Olha para o espelho, ele conhece-te melhor que tu próprio e sabe quais as arestas a limar. Revira os olhos, saliva, sorri, grita, cospe. Ele persegue-te e por mais embaciado que esteja consegue definir os contornos do ser que tu não entendes. Deslocas-te com velocidade, olhas para trás desconfiado, respiras ofegante e sabes que a próxima saída vai estar fechada com os teus medos. Mudas de caminho e corres até sentires os músculos pedirem perdão por não acompanharem a raiva da tua mede. Quando cais sem conheceres o local em teu redor pensas que a fraqueza avistada no espelho foi mais forte e que te corroeu por completo.
Com a pele das mãos arranhada e o olhar turvo pela queda, sentes o odor frio da terra e associas a falta de vida ao teu Eu. Sentes que não poderás avançar mais e que a folha verde que vês ao longe não te pertence. Passam por ti, pisam-te os dedos das mãos feridas e por retaliação sofres em silêncio, engolindo o gemido da dor. Tentas rastejar, mas sentes-te preso pelas raízes da terra que teimam em puxar-te para baixo e a sufocar-te. Deixas de acreditar que vai ser possível, sentes o atrofio das veias e o teu sangue gela pelo arrepio da solidão. Como última prova de desespero deixas escapar a lágrima mais humilhante que te percorre o rosto como uma faca aguçada, cheia de mágoa e pronta a perfurar-te. Respiras lentamente. respiras… respiras… lentamente…
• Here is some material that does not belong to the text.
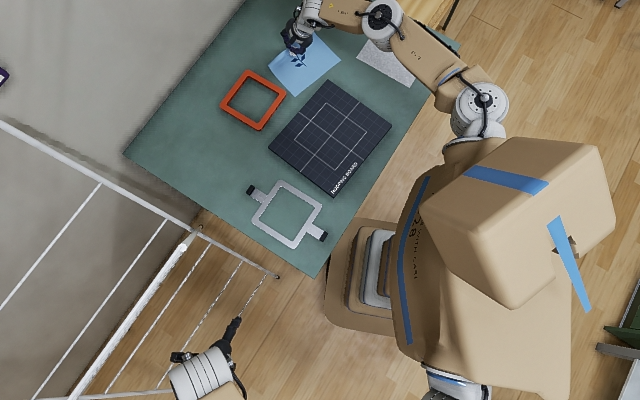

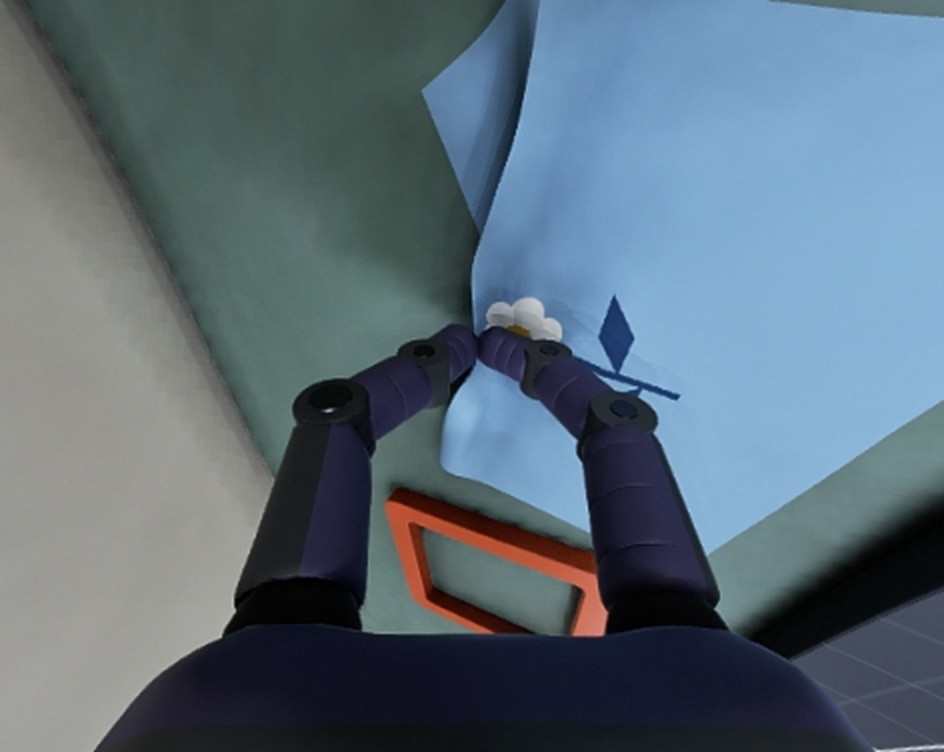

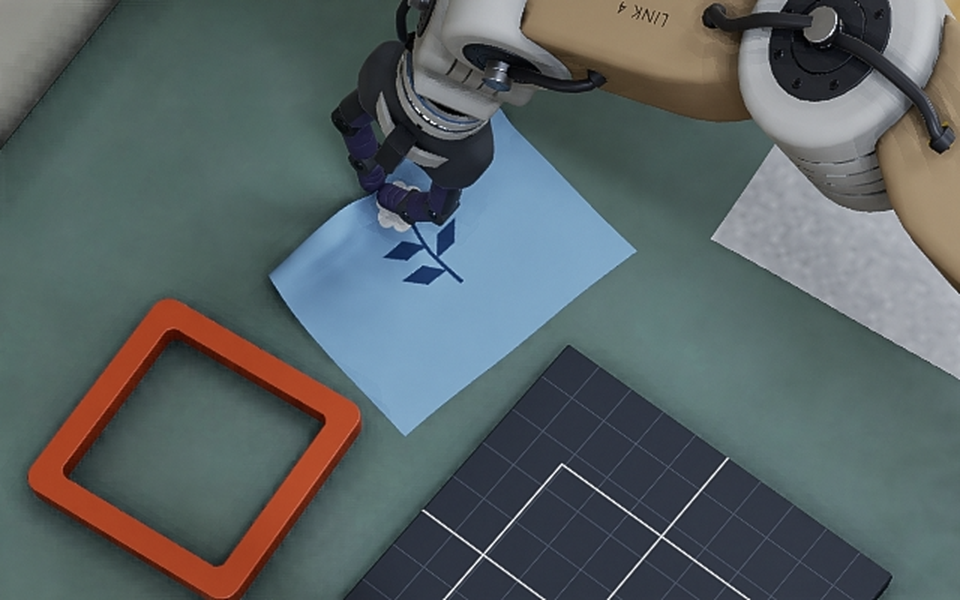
A lágrima toca na terra que há segundos te quis desfazer e faz-te abrir os olhos. Recuperas a visão e, apesar da proximidade com o vulto verde, consegues decifrar o desenho da folha verde que toca o teu rosto e que viste ao longe quando caíste. Sentes o músculo da boca a querer despertar e levantas a cabeça em direcção ao sol, sentindo em simultâneo o rasgar do sorriso. Entendes que nem tudo depende de ti e que a Força maior vem quando mais precisas. Num impulso animal, levantas-te do chão, olhas em frente, limpas o sangue das mãos feridas e respiras o céu com tanta força que te tornas na Liberdade. Com a folha verde bem apertada na tua mão corres com um destino planeado. Chegas até ao espelho, beijas a folha para te apropriares da energia da natureza e pensas em voz baixa para ti “vais ser feliz”. Agora ris em voz alta e partes o espelho em centenas de fragmentos. Juntas agora os pedaços que desejas e constróis a tua vida, a tua realidade, o teu Eu. A felicidade é tua.